Each visualization provided a clear, detailed view of the data, organized chronologically and segmented by specific areas within each region, as indicated by the first eight letters of the region code. These visuals not only showcased the total meter reads required per day but also highlighted which MRU groups within the regions were most active, using color coding to distinguish between them.
The final presentations of these visuals for October 2023 through August 2024 were compiled into an Excel file with clear labels and screenshots, prepared for executive review. This approach not only facilitated a more informed discussion among utility executives but also ensured that the data integration phase could proceed with confidence in the accuracy and completeness of the datasets.
As part of a broader initiative to integrate datasets from two overlapping regions, Couchiching (COU) and Orillia (OLA), a utility encountered significant discrepancies in meter data attributes. These inconsistencies needed to be addressed to ensure data integrity for effective analysis and integration. The utility required a detailed day-by-day, month-by-month review of meter read units (MRUs) for 2023 and 2024 to prepare the datasets for integration into Power BI.
Solution
To tackle this challenge, our team implemented a structured approach to cleanse the datasets for each region separately.

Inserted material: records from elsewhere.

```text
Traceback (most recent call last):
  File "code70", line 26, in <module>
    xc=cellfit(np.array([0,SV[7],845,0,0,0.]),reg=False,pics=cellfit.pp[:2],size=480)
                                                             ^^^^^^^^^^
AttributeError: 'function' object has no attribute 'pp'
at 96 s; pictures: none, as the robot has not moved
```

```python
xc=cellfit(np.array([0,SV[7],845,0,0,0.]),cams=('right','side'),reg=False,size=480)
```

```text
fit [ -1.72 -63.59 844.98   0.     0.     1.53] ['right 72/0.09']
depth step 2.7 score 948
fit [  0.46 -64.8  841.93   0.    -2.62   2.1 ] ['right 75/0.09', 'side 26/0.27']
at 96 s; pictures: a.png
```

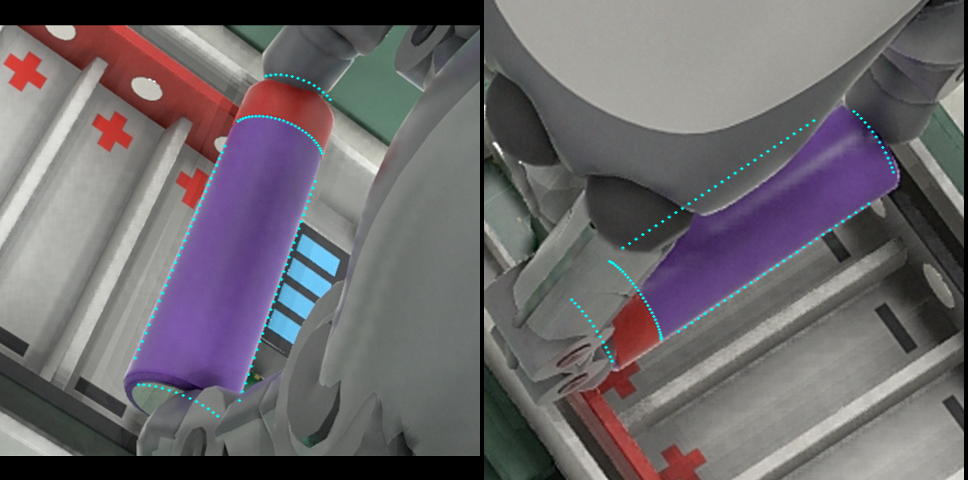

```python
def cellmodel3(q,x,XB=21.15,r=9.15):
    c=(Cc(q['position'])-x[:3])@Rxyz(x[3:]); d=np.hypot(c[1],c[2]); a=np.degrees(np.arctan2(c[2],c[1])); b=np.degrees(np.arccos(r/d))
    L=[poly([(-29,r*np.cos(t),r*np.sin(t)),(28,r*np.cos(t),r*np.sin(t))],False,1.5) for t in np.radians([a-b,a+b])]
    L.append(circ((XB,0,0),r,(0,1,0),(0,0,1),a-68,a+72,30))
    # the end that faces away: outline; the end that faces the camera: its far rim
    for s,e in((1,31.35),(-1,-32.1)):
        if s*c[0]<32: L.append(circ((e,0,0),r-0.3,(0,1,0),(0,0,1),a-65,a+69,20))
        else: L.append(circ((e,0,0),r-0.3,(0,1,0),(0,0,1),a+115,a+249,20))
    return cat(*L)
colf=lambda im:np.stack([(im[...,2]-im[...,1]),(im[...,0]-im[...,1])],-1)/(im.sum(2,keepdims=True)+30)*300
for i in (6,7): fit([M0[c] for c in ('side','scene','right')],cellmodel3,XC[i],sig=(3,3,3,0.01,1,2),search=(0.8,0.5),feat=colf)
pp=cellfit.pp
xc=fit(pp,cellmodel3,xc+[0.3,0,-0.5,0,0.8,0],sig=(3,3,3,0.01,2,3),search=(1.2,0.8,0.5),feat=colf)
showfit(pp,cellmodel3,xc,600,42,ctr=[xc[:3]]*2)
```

This process was critical to maintaining the accuracy and consistency of the data before any integration could occur. We established a procedure where each region’s data was first aligned and formatted according to a standardized Mass Deploy master dataset. This included sorting by MRU and adding a next meter read date (next_MRD) column to streamline subsequent data merging.
We also conducted a detailed review of device locations within the datasets, particularly identifying and labeling any MRUs lacking precise device location data before they were imported into Power BI. To further ensure data quality, we compared latitude and longitude data for the OLA region using KMZ files in Google Earth, which allowed us to directly compare the geographic data provided by different sources (PEC vs. PIQ).
Result
The rigorous data cleansing process enabled the creation of precise and informative visualizations for each region, handled separately to maintain clarity and focus. These visuals were generated in Power BI and displayed MRU counts by day, month, and year, with an advanced filtering applied to highlight counts greater than or equal to 20 MRUs.
Each visualization provided a clear, detailed view of the data, organized chronologically and segmented by specific areas within each region, as indicated by the first eight letters of the region code. These visuals not only showcased the total meter reads required per day but also highlighted which MRU groups within the regions were most active, using color coding to distinguish between them.
The final presentations of these visuals for October 2023 through August 2024 were compiled into an Excel file with clear labels and screenshots, prepared for executive review. This approach not only facilitated a more informed discussion among utility executives but also ensured that the data integration phase could proceed with confidence in the accuracy and completeness of the datasets.